Here’s a breakdown of free vs. paid apps in Apple’s App Store:
The thing that catches my eye: that the “Education” category has the highest proportion of paid apps. You might think—if you had no experience with the educational publishing industry in our country—that educational applications might be made freely available more frequently than games, financial or photography programs, just to name a few. Sadly, anyone that’s had to pay tuition and/or buy publications like textbooks, journals or (ahem…) magazines from educational institutions know that’s not the case: the educational publishing industry somehow manages to rip-off everyone in an age where content is becoming cheaper and cheaper in every other sector, and where you would think the primary creators and consumers of the content (educators and students) would be the most willing to freely share their knowledge. To be honest, I can imagine a bunch of explanations, but I’m not entirely sure why this is the case. This is just one more example of the trend though.
Tim O’Reilly saying interesting things about Twitter:
In many ways, Twitter is a re-incarnation of the old Unix philosophy of simple, cooperating tools. The essence of Twitter is its constraints, the things it doesn’t do, and the way that its core services aren’t bound to a particular interface.

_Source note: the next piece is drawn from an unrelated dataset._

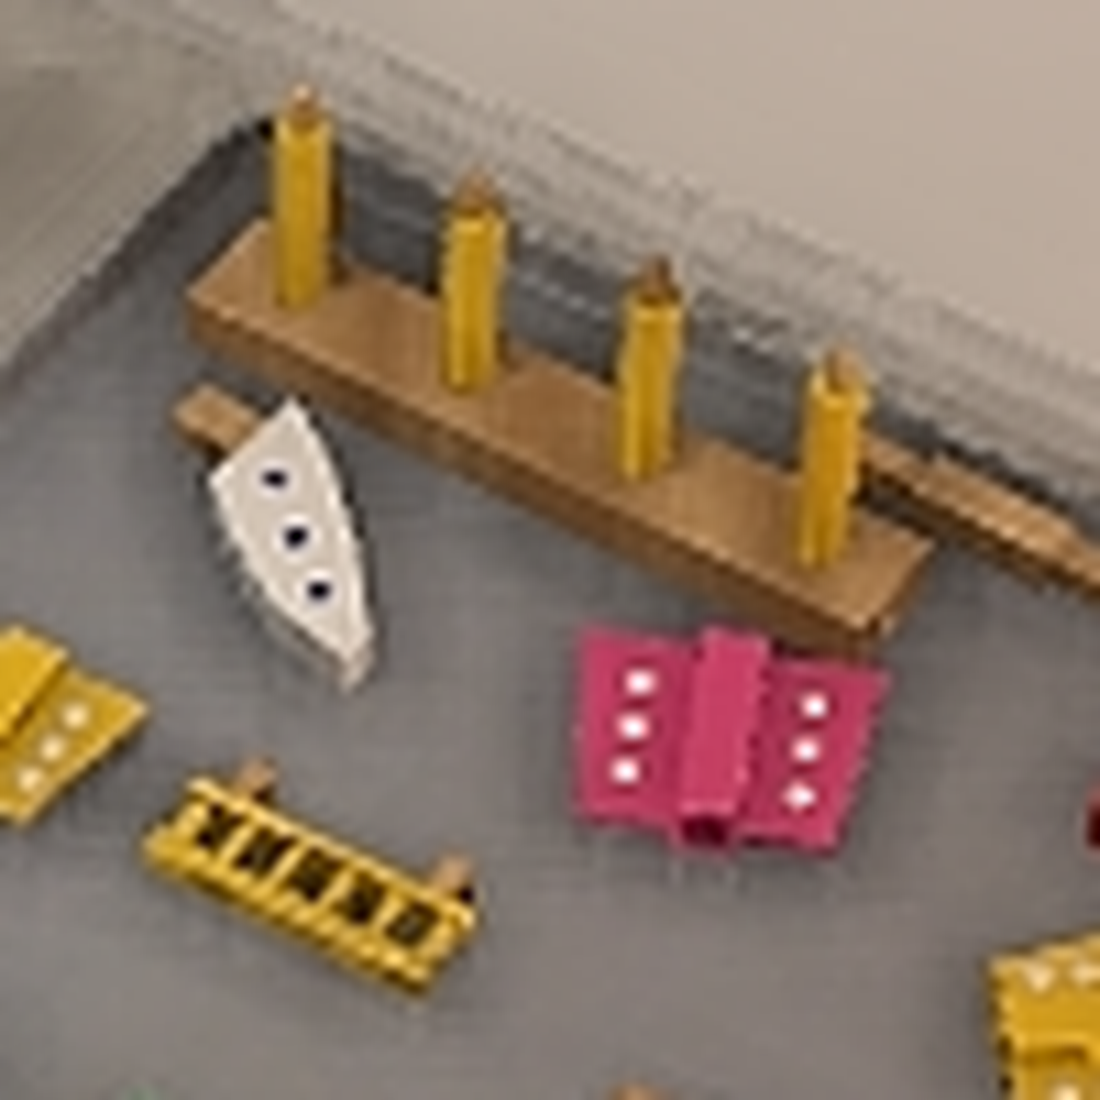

It strikes me that many of the programs that become enduring platforms have these same characteristics. Few people use the old TCP/IP-based applications like telnet and ftp any more, but TCP/IP itself is ubiquitous. No one uses the mail program any more, but all of us still use email. No one uses Tim Berners-Lee’s original web server and browser any more. Both were superseded by independent programs that used his core innovations: http and html.
What’s different, of course, is that Twitter isn’t just a protocol. It’s also a database. And that’s the old secret of Web 2.0, Data is the Intel Inside. That means that they can let go of controlling the interface. The more other people build on Twitter, the better their position becomes.
O’Reilly also talks about how a large number of Twitter users use Twitter to update their Facebook status, which is exactly what I do. In fact, if you just look at my Facebook page, it looks like I’m fairly active on Facebook, until you realize that almost every thing in my profile is pulled into Facebook from other services like Twitter or this blog (via Wordbook). Thanks to the demise of Scrabulous, I pretty much only go to Facebook any more to approve friend requests and respond to people who comment on my Twitter status inside of Facebook instead of in Twitter.
I’m not sure what a Facebook that tried to untie its data from its interface like O’Reilly recommends would look like though. But an even more interesting thought experiment is this: what about a Facebook-like social networking system that works like laconi.ca, a Twitter-like piece of software where the data itself is decentralized on individual instances of the software but where the social networking & communication can occur across each instance. This gets around both the centralization of interface, but also the centralization of data, which is really a much bigger problem!